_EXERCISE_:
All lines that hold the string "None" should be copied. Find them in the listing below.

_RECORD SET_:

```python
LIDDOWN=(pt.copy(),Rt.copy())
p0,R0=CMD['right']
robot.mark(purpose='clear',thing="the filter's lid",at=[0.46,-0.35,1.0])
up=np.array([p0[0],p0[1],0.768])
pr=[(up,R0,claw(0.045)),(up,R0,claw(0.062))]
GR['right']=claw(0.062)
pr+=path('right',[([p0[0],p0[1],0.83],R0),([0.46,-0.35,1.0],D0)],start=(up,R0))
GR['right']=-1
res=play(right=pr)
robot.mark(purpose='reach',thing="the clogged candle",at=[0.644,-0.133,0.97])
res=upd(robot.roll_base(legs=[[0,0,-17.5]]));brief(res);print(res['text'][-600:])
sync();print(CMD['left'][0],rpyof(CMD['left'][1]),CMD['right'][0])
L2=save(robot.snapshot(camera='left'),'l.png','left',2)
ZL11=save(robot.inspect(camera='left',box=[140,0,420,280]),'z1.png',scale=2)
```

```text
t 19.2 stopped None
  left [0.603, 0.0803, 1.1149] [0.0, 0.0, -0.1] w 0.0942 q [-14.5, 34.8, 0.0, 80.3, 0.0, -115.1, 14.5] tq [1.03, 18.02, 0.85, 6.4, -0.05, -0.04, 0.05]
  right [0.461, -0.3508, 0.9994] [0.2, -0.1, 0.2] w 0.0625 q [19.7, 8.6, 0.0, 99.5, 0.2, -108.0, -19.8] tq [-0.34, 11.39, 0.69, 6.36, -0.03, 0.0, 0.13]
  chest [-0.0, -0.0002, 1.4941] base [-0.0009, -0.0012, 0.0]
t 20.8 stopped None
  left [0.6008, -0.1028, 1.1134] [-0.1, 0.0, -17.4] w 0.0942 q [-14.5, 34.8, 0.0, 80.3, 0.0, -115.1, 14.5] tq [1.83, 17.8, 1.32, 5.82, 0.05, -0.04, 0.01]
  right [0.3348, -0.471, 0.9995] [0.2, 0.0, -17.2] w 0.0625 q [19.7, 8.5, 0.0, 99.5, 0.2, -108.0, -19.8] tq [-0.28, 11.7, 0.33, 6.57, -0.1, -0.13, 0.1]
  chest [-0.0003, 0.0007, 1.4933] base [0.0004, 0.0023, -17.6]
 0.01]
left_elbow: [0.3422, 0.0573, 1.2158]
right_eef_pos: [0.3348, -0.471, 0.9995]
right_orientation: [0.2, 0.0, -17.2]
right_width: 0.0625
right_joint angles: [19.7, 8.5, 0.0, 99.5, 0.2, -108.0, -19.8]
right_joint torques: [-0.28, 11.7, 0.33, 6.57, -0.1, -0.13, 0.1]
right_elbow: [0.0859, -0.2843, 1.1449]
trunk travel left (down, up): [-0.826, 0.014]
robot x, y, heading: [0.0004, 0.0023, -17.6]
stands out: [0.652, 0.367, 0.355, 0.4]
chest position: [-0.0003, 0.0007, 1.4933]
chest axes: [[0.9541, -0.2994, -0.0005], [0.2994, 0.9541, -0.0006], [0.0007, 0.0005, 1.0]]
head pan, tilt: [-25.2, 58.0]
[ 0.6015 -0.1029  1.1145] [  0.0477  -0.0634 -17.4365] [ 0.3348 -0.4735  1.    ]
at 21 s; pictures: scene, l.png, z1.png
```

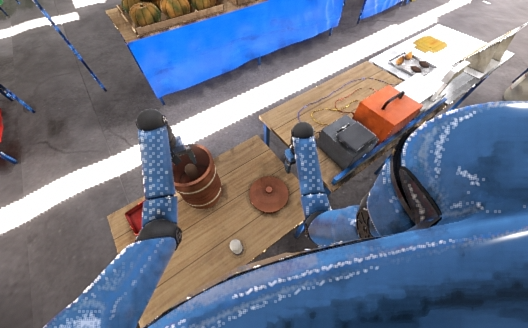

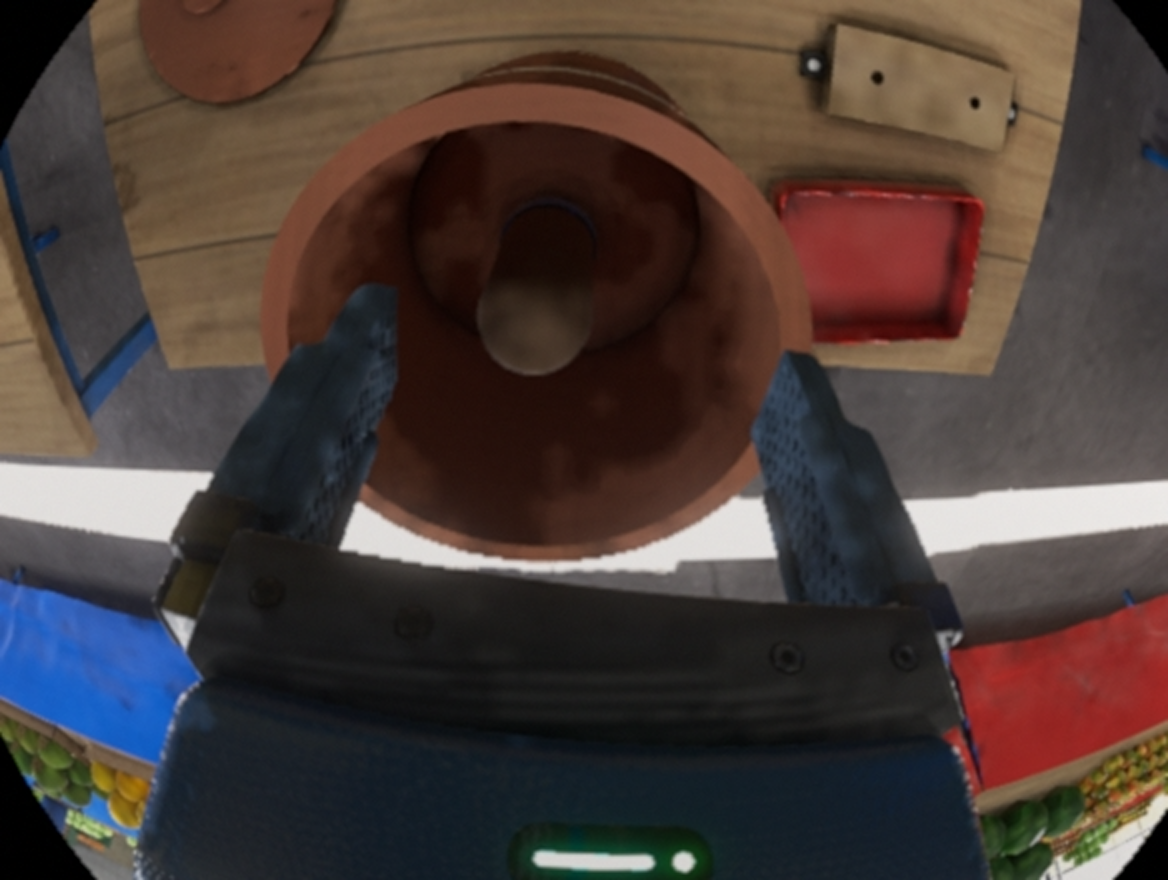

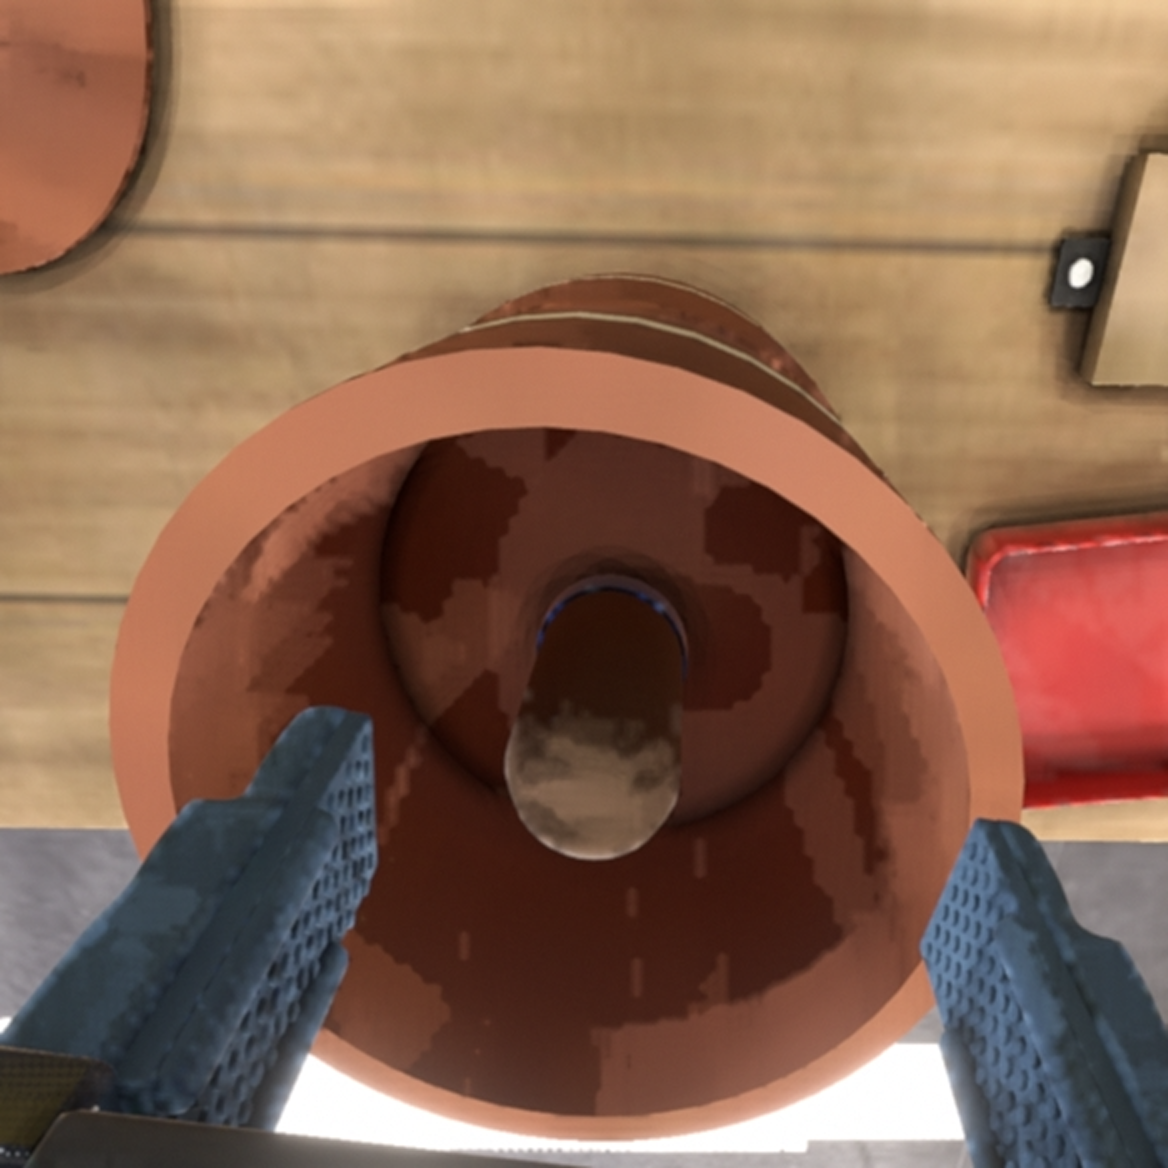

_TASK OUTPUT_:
t 19.2 stopped None
t 20.8 stopped None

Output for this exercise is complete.